La Policía de la Provincia de Buenos Aires desarticuló una organización narcocriminal tras una serie de allanamientos realizados en los últimos días en distintos distritos del conurbano, entre ellos La Matanza, Morón, Lomas de Zamora y General Rodríguez.
Como resultado de 43 procedimientos llevados a cabo en las zonas oeste y sur del Gran Buenos Aires, fueron detenidos 30 integrantes de una estructura delictiva de alcance regional que se dedicaba al acopio, fraccionamiento y comercialización de estupefacientes a gran escala.
Durante los operativos, los investigadores secuestraron 1,4 kilos de cocaína, 4,3 kilos de marihuana, diversas dosis de pasta base y cocaína listas para la venta, tusi —conocida como cocaína rosa—, sustancias utilizadas para el corte y estiramiento de drogas, además de vehículos y motocicletas.
La intervención fue el resultado de más de un año de tareas investigativas. Personal de la Dirección de Investigaciones Contra el Crimen Organizado, dependiente de la Superintendencia de Investigaciones de Delitos Complejos y Crimen Organizado de la Bonaerense, concretó así uno de los procedimientos antidrogas más relevantes de los últimos años en el conurbano bonaerense.
La causa, tramitada bajo la órbita del Juzgado Federal en lo Criminal y Correccional N° 2 de Morón, permitió reconstruir el funcionamiento completo de la organización. Los investigadores determinaron que la banda era liderada por ciudadanos de nacionalidad peruana y que había desarrollado una compleja estructura integrada por centros de acopio, búnkeres de venta, logística de transporte y sistemas de custodia armada para consolidar su dominio territorial.
El megaoperativo concluyó con la detención de 30 personas, en su mayoría de nacionalidad peruana, vinculadas de manera directa a la organización.
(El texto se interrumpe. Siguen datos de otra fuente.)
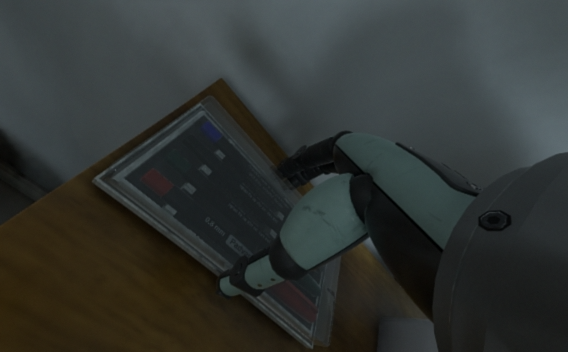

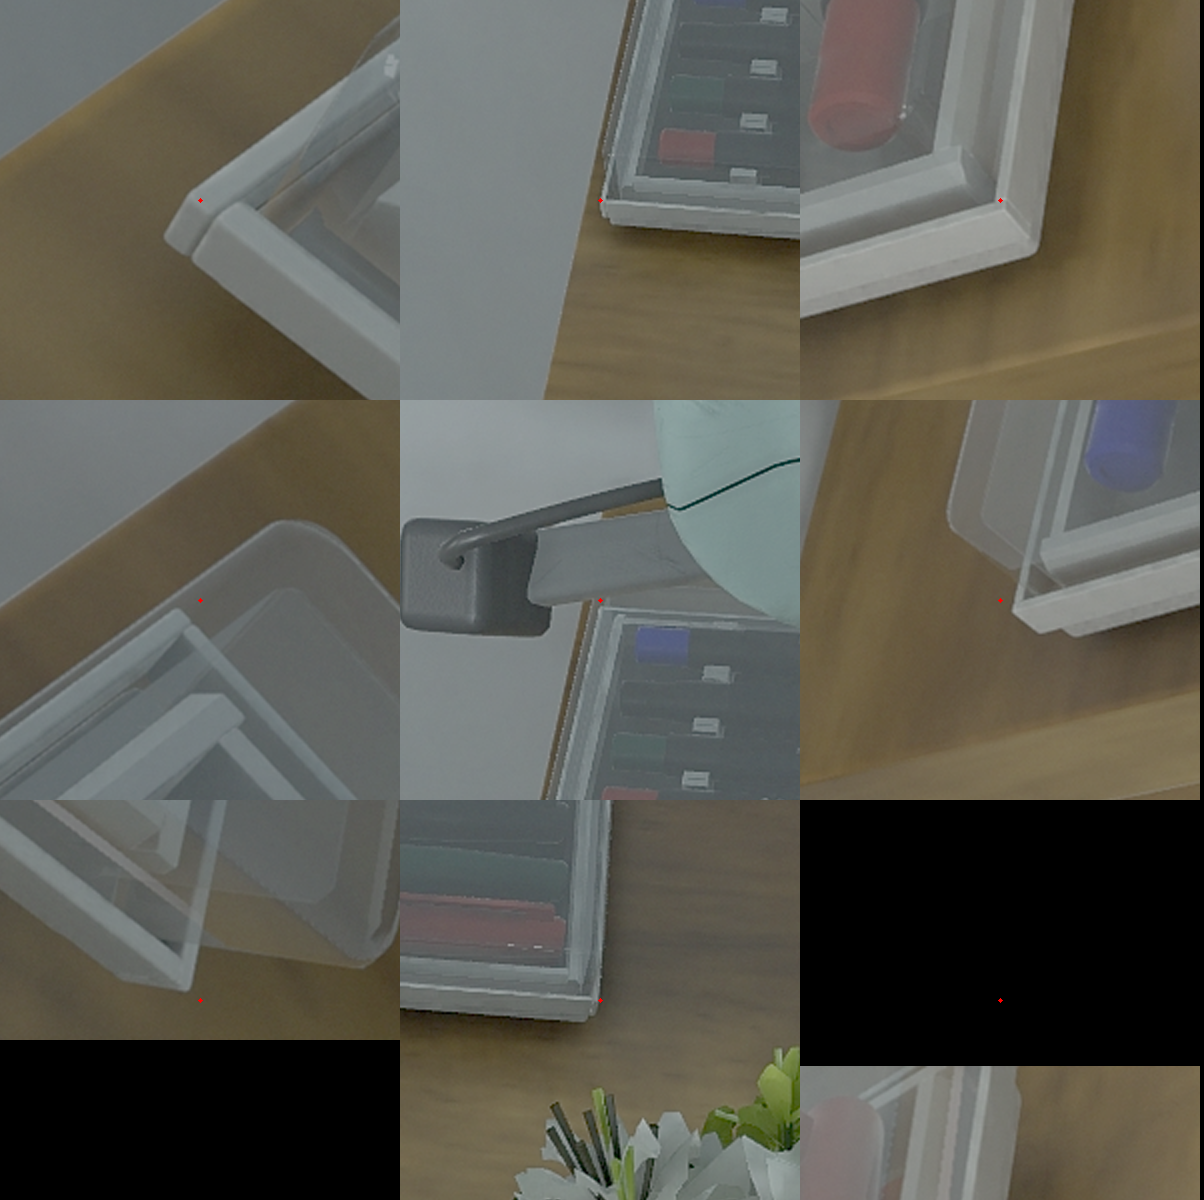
Entre los arrestados se encontraban presuntos organizadores, coordinadores logísticos, distribuidores, vendedores y encargados de la seguridad armada de los distintos puntos de expendio.
Las autoridades destacaron que la magnitud de la operación permitió desmantelar de manera integral la estructura criminal, golpeando simultáneamente su capacidad operativa, financiera y territorial.
Uno de los puntos más destacados del procedimiento fue la demolición de 13 búnkeres utilizados para la comercialización de drogas en el asentamiento Puerta de Hierro, señalado como uno de los principales focos de venta de estupefacientes de la zona oeste del conurbano.
La medida fue dispuesta por la Justicia Federal y ejecutada en el marco del operativo. De acuerdo con las autoridades, la destrucción de estas construcciones impide que vuelvan a ser utilizadas por organizaciones delictivas y representa una recuperación efectiva del territorio para los vecinos de la zona.